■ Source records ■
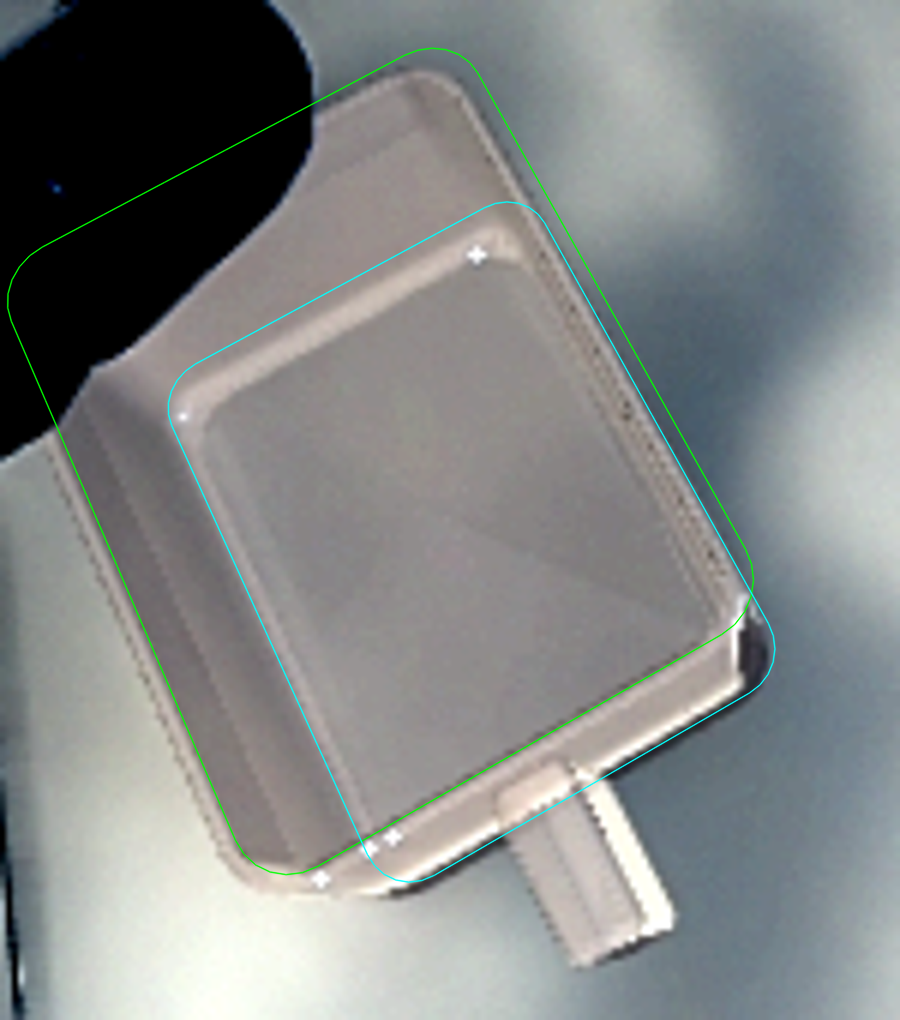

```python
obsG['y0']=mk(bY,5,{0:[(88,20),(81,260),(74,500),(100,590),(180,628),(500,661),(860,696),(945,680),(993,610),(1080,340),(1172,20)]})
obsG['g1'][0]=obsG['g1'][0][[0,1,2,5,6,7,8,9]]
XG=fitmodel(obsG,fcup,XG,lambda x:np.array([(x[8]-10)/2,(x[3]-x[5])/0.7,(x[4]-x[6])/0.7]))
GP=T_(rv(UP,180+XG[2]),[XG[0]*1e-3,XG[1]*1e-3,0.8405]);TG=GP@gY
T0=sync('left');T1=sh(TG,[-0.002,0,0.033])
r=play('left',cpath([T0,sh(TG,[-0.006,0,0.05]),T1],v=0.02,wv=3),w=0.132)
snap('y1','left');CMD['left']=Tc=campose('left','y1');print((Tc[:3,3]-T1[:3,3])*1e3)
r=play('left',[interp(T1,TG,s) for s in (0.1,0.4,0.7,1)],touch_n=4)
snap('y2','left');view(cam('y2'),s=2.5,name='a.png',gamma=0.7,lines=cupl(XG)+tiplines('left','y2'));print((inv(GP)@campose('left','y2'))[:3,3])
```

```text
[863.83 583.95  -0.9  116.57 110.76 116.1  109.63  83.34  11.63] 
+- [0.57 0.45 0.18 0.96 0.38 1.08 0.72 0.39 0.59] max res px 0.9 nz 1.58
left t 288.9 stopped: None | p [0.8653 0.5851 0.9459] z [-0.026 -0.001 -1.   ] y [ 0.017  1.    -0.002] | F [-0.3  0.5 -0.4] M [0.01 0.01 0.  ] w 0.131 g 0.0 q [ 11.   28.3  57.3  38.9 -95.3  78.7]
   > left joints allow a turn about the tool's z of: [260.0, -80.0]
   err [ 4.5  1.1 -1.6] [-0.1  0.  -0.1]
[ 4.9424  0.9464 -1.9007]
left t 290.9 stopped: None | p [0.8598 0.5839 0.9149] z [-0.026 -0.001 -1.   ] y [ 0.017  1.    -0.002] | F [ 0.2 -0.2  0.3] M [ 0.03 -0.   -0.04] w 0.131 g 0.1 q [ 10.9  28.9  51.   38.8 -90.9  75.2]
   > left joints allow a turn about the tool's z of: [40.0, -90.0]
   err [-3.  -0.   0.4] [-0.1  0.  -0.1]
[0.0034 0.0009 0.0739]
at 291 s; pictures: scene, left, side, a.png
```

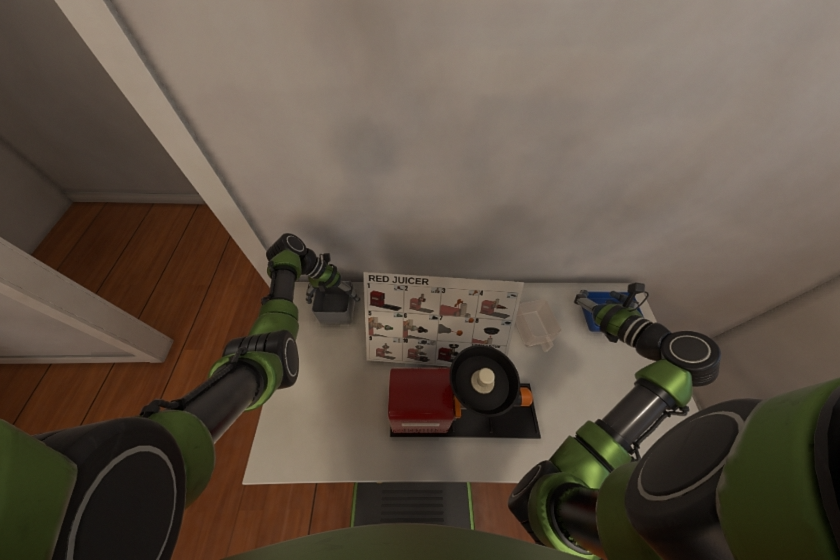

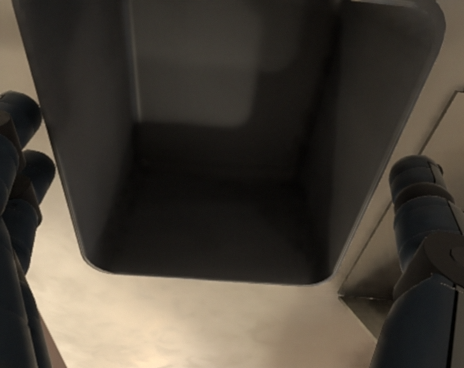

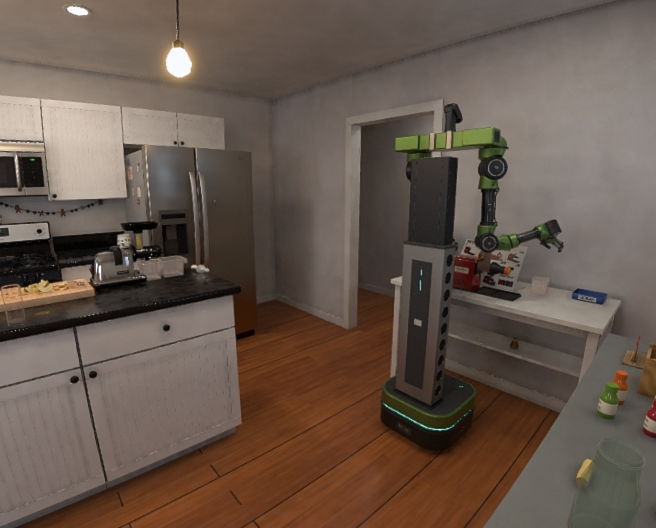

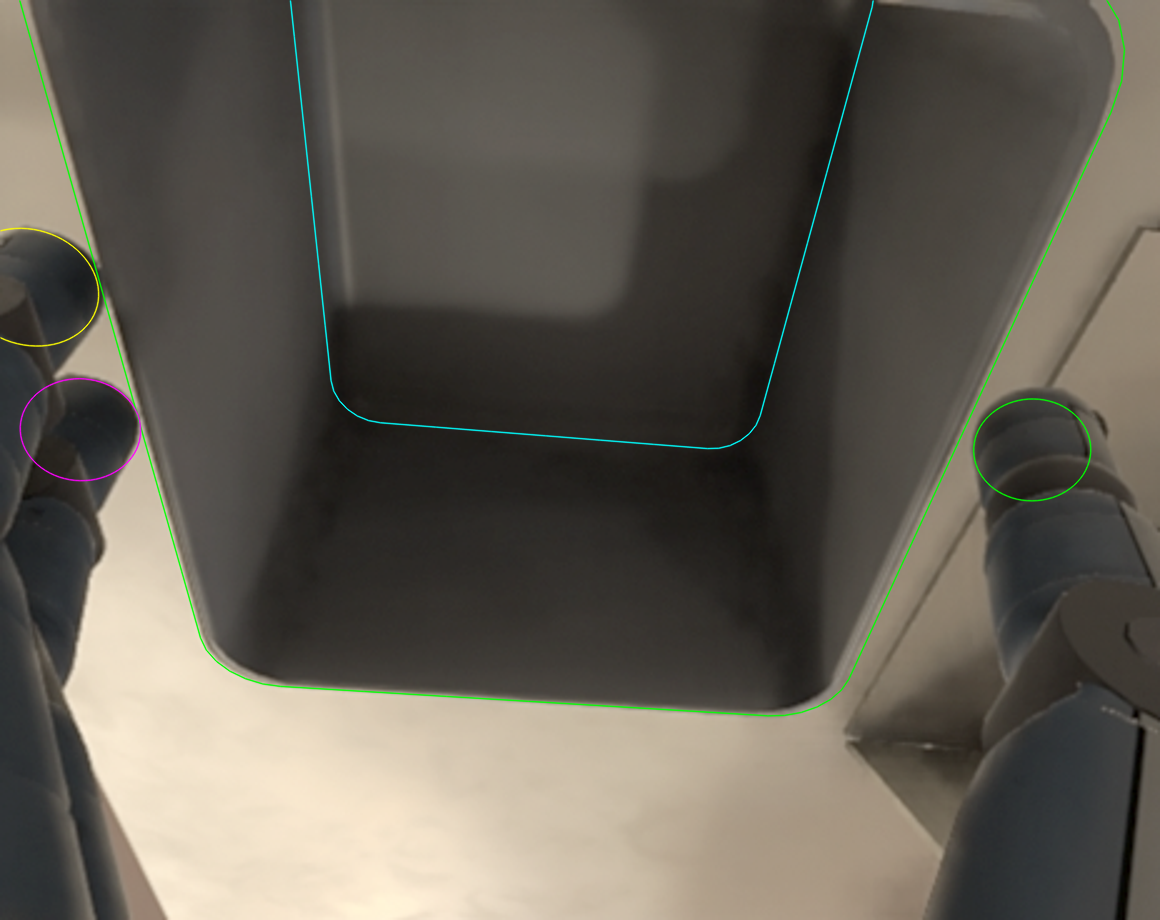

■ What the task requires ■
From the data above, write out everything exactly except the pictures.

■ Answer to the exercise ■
```python
obsG['y0']=mk(bY,5,{0:[(88,20),(81,260),(74,500),(100,590),(180,628),(500,661),(860,696),(945,680),(993,610),(1080,340),(1172,20)]})
obsG['g1'][0]=obsG['g1'][0][[0,1,2,5,6,7,8,9]]
XG=fitmodel(obsG,fcup,XG,lambda x:np.array([(x[8]-10)/2,(x[3]-x[5])/0.7,(x[4]-x[6])/0.7]))
GP=T_(rv(UP,180+XG[2]),[XG[0]*1e-3,XG[1]*1e-3,0.8405]);TG=GP@gY
T0=sync('left');T1=sh(TG,[-0.002,0,0.033])
r=play('left',cpath([T0,sh(TG,[-0.006,0,0.05]),T1],v=0.02,wv=3),w=0.132)
snap('y1','left');CMD['left']=Tc=campose('left','y1');print((Tc[:3,3]-T1[:3,3])*1e3)
r=play('left',[interp(T1,TG,s) for s in (0.1,0.4,0.7,1)],touch_n=4)
snap('y2','left');view(cam('y2'),s=2.5,name='a.png',gamma=0.7,lines=cupl(XG)+tiplines('left','y2'));print((inv(GP)@campose('left','y2'))[:3,3])
```

```text
[863.83 583.95  -0.9  116.57 110.76 116.1  109.63  83.34  11.63] 
+- [0.57 0.45 0.18 0.96 0.38 1.08 0.72 0.39 0.59] max res px 0.9 nz 1.58
left t 288.9 stopped: None | p [0.8653 0.5851 0.9459] z [-0.026 -0.001 -1.   ] y [ 0.017  1.    -0.002] | F [-0.3  0.5 -0.4] M [0.01 0.01 0.  ] w 0.131 g 0.0 q [ 11.   28.3  57.3  38.9 -95.3  78.7]
   > left joints allow a turn about the tool's z of: [260.0, -80.0]
   err [ 4.5  1.1 -1.6] [-0.1  0.  -0.1]
[ 4.9424  0.9464 -1.9007]
left t 290.9 stopped: None | p [0.8598 0.5839 0.9149] z [-0.026 -0.001 -1.   ] y [ 0.017  1.    -0.002] | F [ 0.2 -0.2  0.3] M [ 0.03 -0.   -0.04] w 0.131 g 0.1 q [ 10.9  28.9  51.   38.8 -90.9  75.2]
   > left joints allow a turn about the tool's z of: [40.0, -90.0]
   err [-3.  -0.   0.4] [-0.1  0.  -0.1]
[0.0034 0.0009 0.0739]
at 291 s; pictures: scene, left, side, a.png
```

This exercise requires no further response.